Dispense d'immatriculation au répertoire des métiers pour certains auto-entrepreneurs

Selon les dispositions de l'article 67 de la troisième loi de Finances rectificative pour 2009, les auto-entrepreneurs qui consacrent l'essentiel de leur activité professionnelle à une activité artisanale, doivent s'immatriculer au répertoire des métiers depuis le 1er avril 2010 étant préciser que cette immatriculation est automatique et sans frais.

Ces obligations incombent aux chefs d'entreprises qui bénéficient du régime prévu à l'article L133-6-8 du Code de la sécurité sociale, c'est-à-dire le régime micro-social et le règlement simplifié des cotisations et contributions des travailleurs indépendants.

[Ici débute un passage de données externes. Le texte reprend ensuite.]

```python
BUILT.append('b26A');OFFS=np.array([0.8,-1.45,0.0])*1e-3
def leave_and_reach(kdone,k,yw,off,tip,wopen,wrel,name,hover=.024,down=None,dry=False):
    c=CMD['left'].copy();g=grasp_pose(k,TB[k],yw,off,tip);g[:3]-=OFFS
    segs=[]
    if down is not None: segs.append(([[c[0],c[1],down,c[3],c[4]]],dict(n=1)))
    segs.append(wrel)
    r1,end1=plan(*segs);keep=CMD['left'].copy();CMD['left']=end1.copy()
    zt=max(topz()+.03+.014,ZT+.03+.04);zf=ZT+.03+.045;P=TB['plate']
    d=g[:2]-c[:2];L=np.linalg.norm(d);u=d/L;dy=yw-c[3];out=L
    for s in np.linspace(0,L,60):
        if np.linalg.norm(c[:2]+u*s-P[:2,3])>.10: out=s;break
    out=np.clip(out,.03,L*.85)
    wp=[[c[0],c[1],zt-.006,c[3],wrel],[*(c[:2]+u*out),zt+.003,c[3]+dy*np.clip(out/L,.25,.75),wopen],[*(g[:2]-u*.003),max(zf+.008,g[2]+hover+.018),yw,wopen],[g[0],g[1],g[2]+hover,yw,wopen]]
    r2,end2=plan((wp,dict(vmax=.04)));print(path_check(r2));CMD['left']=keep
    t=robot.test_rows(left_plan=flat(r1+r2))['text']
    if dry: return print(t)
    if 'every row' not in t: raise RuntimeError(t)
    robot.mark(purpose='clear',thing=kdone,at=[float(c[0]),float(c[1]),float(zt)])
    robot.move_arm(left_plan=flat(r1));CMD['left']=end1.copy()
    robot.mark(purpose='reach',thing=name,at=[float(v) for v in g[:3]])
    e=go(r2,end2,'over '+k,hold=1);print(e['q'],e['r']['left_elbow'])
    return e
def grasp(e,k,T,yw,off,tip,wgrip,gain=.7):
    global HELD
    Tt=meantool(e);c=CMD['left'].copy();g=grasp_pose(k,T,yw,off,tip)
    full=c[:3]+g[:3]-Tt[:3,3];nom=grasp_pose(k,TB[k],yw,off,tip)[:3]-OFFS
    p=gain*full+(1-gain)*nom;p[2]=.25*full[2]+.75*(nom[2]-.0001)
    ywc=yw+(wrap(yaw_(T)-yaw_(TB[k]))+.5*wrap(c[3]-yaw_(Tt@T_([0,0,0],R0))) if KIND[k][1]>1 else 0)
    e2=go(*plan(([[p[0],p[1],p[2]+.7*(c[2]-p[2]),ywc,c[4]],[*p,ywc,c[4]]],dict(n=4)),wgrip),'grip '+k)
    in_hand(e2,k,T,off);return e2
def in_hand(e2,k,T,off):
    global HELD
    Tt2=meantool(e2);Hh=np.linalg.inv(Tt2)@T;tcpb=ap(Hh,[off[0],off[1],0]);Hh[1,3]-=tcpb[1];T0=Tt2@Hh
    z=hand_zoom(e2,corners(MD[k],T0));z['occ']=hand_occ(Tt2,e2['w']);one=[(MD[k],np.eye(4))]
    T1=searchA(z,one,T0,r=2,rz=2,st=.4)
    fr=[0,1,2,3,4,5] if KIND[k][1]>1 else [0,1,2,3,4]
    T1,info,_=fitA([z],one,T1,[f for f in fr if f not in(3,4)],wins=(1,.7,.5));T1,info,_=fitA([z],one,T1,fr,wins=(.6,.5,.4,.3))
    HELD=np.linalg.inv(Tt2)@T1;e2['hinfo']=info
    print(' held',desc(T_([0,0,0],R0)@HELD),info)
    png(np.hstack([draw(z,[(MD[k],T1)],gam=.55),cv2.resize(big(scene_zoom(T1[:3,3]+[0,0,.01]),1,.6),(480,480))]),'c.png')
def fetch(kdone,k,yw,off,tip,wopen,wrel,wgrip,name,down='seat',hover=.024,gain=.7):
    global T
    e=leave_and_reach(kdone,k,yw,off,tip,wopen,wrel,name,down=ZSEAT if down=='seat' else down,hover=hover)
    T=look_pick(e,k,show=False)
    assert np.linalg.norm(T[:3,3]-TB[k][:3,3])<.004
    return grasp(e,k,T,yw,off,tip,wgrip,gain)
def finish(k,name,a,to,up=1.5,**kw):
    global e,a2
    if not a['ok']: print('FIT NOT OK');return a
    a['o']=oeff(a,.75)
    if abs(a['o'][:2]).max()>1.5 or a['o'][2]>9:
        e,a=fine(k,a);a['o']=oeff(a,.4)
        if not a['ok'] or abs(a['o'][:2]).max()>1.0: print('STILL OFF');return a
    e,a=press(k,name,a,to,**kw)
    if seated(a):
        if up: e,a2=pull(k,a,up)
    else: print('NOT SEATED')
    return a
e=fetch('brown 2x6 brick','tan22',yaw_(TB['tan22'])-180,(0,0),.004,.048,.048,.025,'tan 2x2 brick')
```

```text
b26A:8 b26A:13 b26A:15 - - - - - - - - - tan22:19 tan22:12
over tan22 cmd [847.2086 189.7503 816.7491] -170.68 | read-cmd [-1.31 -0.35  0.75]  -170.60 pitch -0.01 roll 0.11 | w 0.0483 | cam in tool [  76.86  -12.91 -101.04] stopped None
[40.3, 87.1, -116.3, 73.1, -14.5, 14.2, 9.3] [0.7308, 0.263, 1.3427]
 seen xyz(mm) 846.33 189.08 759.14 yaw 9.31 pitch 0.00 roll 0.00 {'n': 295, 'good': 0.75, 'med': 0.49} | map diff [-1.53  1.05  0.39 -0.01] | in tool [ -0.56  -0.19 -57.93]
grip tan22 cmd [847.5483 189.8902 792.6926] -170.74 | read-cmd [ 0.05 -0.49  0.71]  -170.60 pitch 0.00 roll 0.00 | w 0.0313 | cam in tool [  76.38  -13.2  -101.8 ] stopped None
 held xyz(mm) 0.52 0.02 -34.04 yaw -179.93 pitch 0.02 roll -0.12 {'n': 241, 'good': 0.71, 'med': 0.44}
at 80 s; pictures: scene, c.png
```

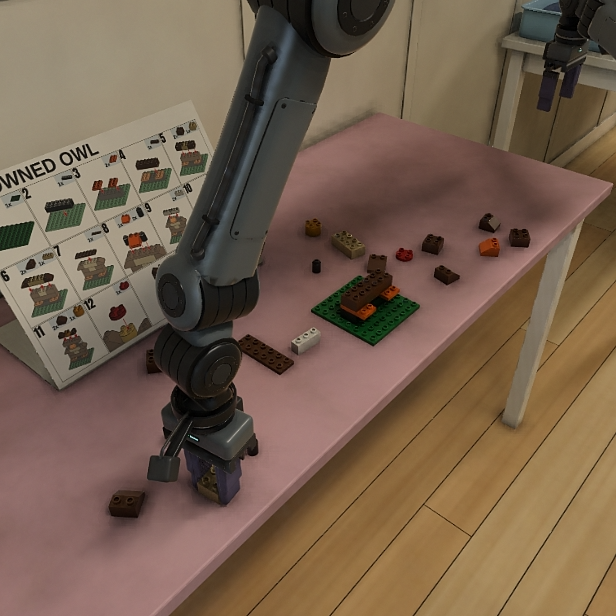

L’objectif est de leur permettre de se prévaloir de la qualité de ressortissants des chambres de métiers et d'accéder ainsi aux prestations d'appui à la création d'entreprise qui sont offertes par ces institutions.

En revanche, lorsqu'il exercera une activité artisanale n'ayant qu'un “caractère complémentaire”, l'auto-entrepreneur sera dispensé de s'immatriculer au répertoire des métiers. D’ailleurs, afin d’apporter des éclaircissements sur cette notion, un décret (n°2010-733) du 29 juin 2010 définit les situations dans lesquelles l'activité artisanale peut être considérée comme complémentaire.

Il s’agit des cas où l’auto-entrepreneur poursuit une formation initiale, perçoit une pension de retraite, perçoit un salaire ou traitement pour une activité au moins égale au mi-temps ou, enfin, exerce une ou plusieurs activités non salariées non artisanales.

Toutefois, l’auto-entrepreneur ne bénéficie plus de cette dispense dans l’hypothèse où, au titre de l'année civile précédente, le revenu artisanal est supérieur à la moitié de l'ensemble des revenus d'activité ou des pensions de retraite perçues. Il convient de préciser que cette règle n’est pas applicable aux auto-entrepreneurs dont la seule autre activité est la poursuite d'une formation initiale.